A Agência Nacional de Telecomunicações (Anatel) publicou nesta terça-feira, 16 de dezembro o Ato nº 19.290, que formaliza a rescisão dos contratos de concessão do Serviço Telefônico Fixo Comutado (STFC) firmados com a Algar Telecom e a adaptação dessas outorgas para o regime de autorização, sem caráter de exclusividade. O ato foi aprovado pelo Conselho Diretor da agência e assinado pelo presidente do colegiado, Carlos Manuel Baigorri.
Foram rescindidos os dois contratos de concessão do STFC celebrados em 2011 com a Algar. O primeiro refere-se à concessão do serviço na modalidade local, e o segundo à modalidade de longa distância nacional, ambos abrangendo os setores 3, 22, 25 e 33 do Plano Geral de Outorgas. Esses contratos passam a ser substituídos por autorizações para a prestação do mesmo serviço, agora sob o regime privado.
A adaptação aprovada pela Anatel estabelece que a Algar poderá prestar o STFC em todo o território nacional, nas modalidades de serviço local, longa distância nacional e longa distância internacional, sem exclusividade. O movimento está alinhado ao processo de migração do regime público para o regime privado previsto na legislação setorial, que vem sendo implementado pela agência reguladora nos últimos anos para o serviço de telefonia fixa.

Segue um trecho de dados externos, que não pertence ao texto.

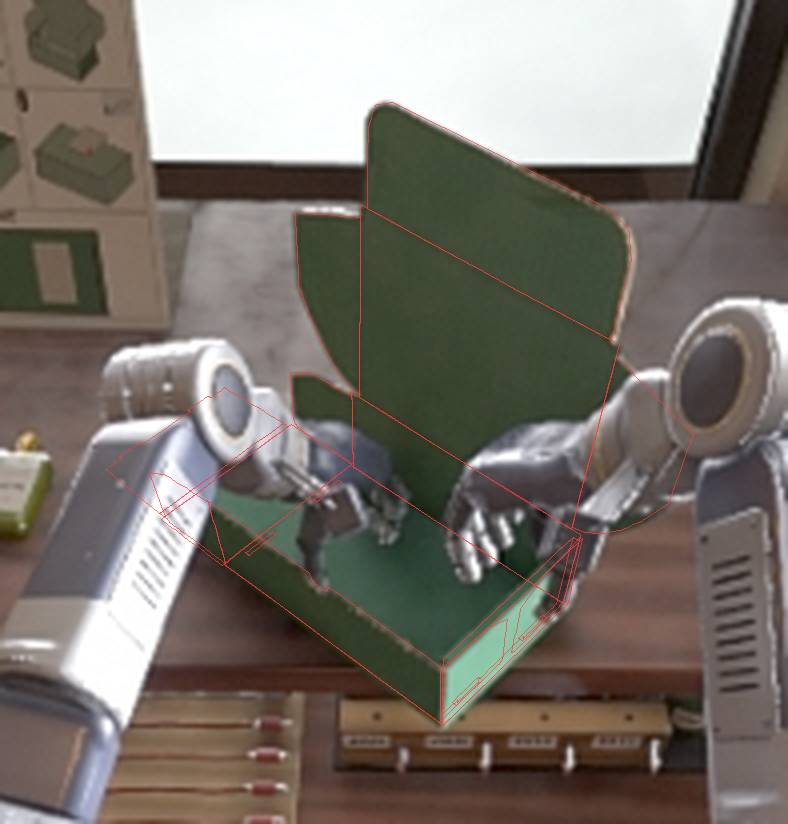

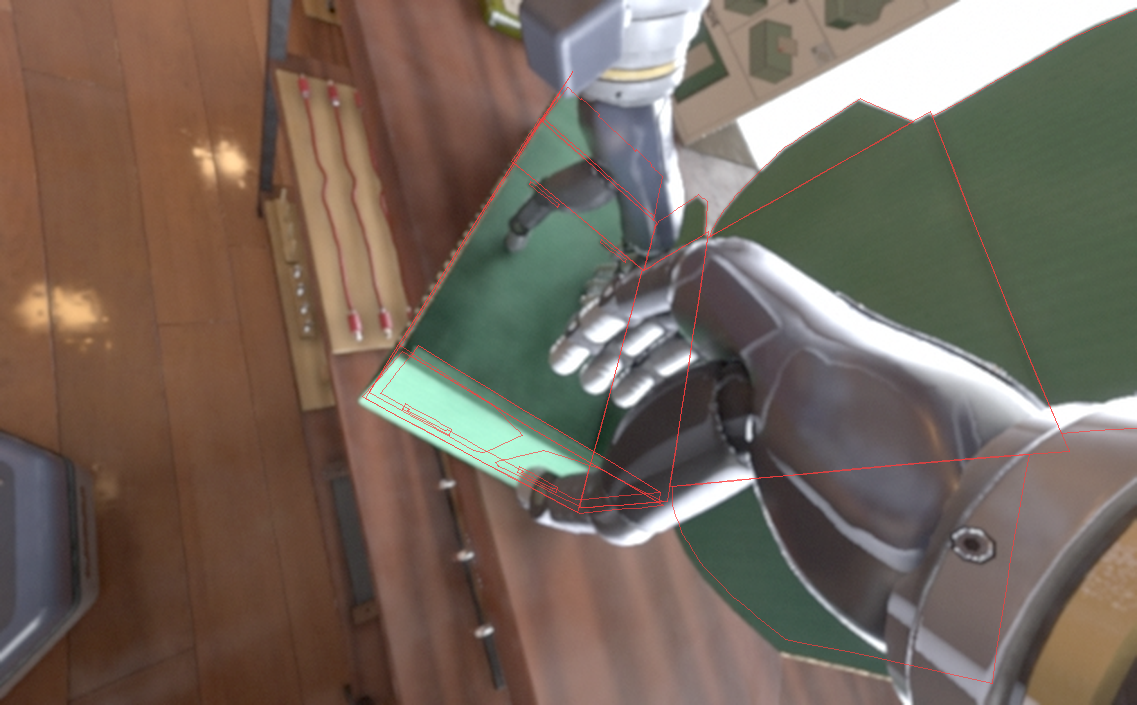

Além das concessões do STFC, o ato também determina a adaptação das outorgas para a prestação de serviços de telecomunicações de interesse coletivo da Algar e da Vogel Soluções em Telecomunicações e Informática em um Termo Único de Autorização. Esse instrumento consolida, em um só documento, as autorizações para a exploração dos serviços de telecomunicações pelas empresas do grupo.

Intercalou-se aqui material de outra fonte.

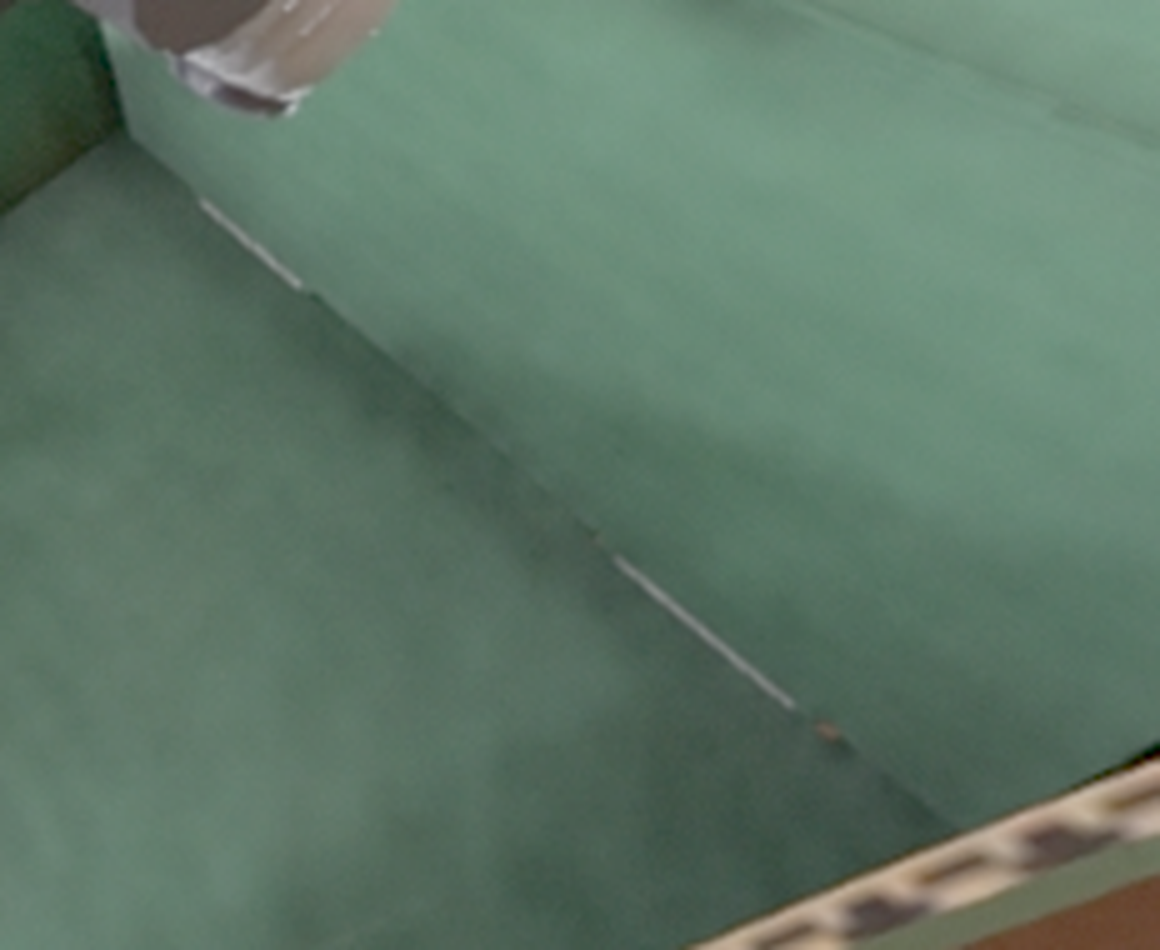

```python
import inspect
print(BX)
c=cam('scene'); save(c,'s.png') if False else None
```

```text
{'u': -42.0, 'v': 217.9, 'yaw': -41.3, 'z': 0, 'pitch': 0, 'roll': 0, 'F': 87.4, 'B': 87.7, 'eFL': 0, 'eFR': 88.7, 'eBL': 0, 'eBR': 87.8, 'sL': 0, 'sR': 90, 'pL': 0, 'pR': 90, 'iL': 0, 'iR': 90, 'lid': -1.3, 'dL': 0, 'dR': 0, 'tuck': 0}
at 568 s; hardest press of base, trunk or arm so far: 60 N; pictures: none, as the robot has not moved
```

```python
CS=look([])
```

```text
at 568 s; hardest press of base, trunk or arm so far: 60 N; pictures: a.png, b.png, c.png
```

O Conselho Diretor condicionou a produção de efeitos das rescisões das concessões à assinatura, pelas empresas do Grupo Algar, do Termo Único de Autorização para Exploração de Serviços de Telecomunicações, o que deve sair nos próximos dias. A extinção formal das concessões somente ocorrerá após a conclusão dessa etapa administrativa.
Sercomtel deve ter prorrogação extraordinária
A única concessão de STFC cuja migração ainda não foi aprovada no TCU e na Anatel é a da Sercomtel. Embora seja a menor das operações concedidas de telefonia fixa, com abrangência na área de Londrina (PR), os contratos precisam também ser aprovados pela corte de contas e pelo regulador. Mas há o problema do prazo. Os contratos terminam em 31 de dezembro, o que significa que, sem renovação ou decisão pela migração até lá, a concessão retorna à União.

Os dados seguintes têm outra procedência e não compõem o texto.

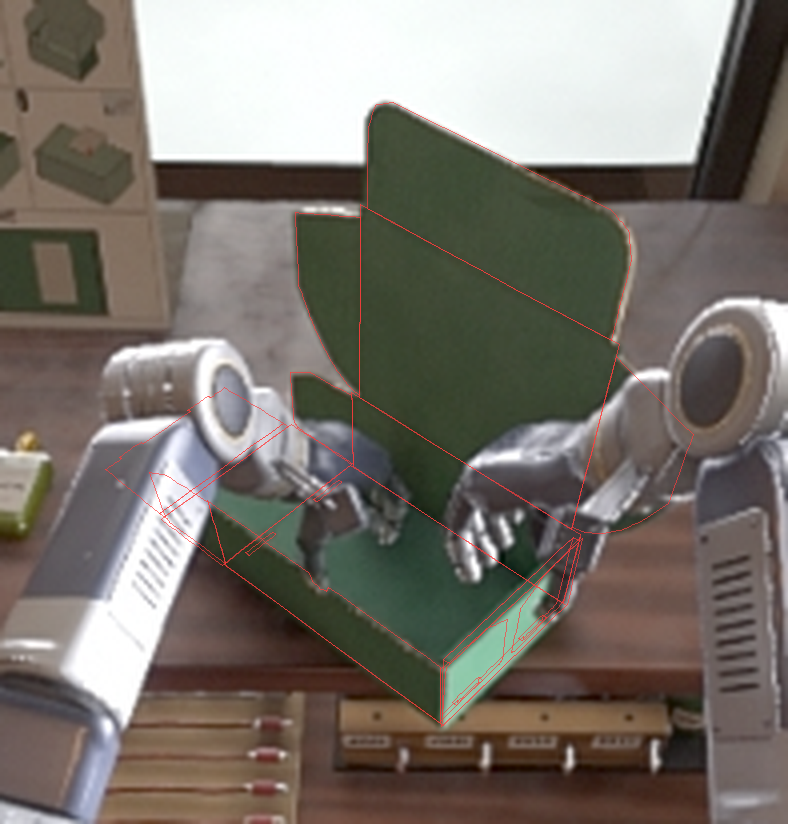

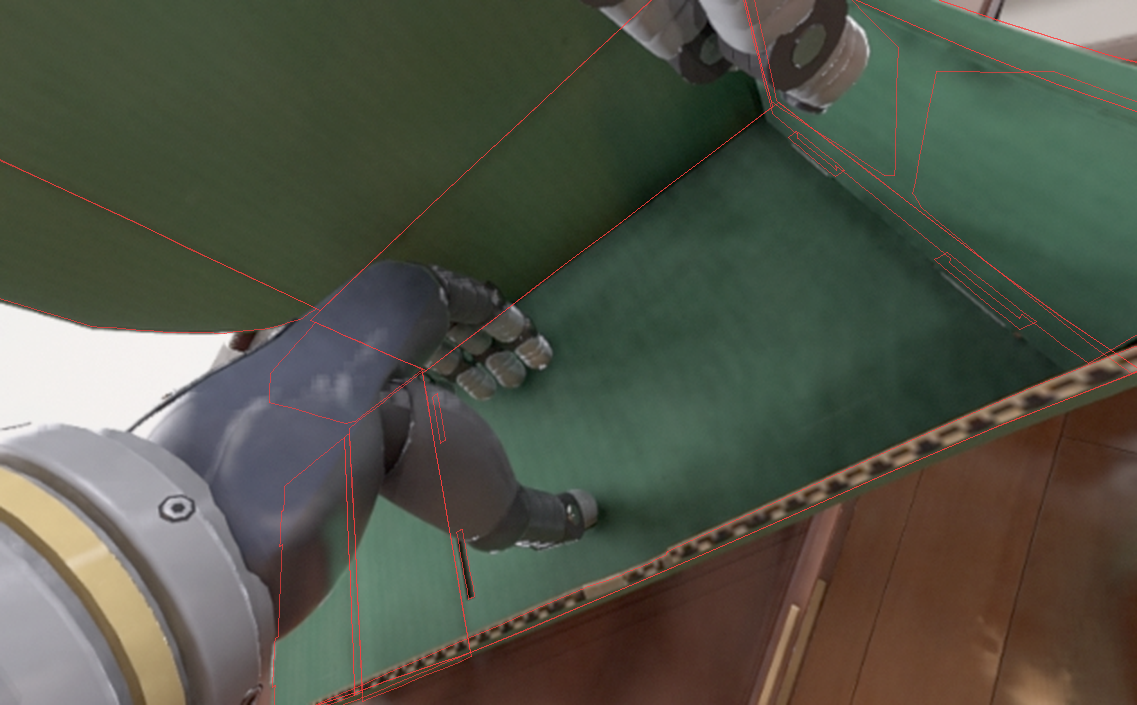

Para evitar esse imbróglio, a agência trabalha em uma solução. Está em tramitação no Conselho Diretor da Agência a edição de ato que prorrogará, extraordinariamente, a concessão da Sercomtel até o término das negociações de migração e dos ritos de adaptação. O assunto é relatado pelo conselheiro Octavio Pieranti, e será votado em circuito deliberativo antes de 31 de dezembro.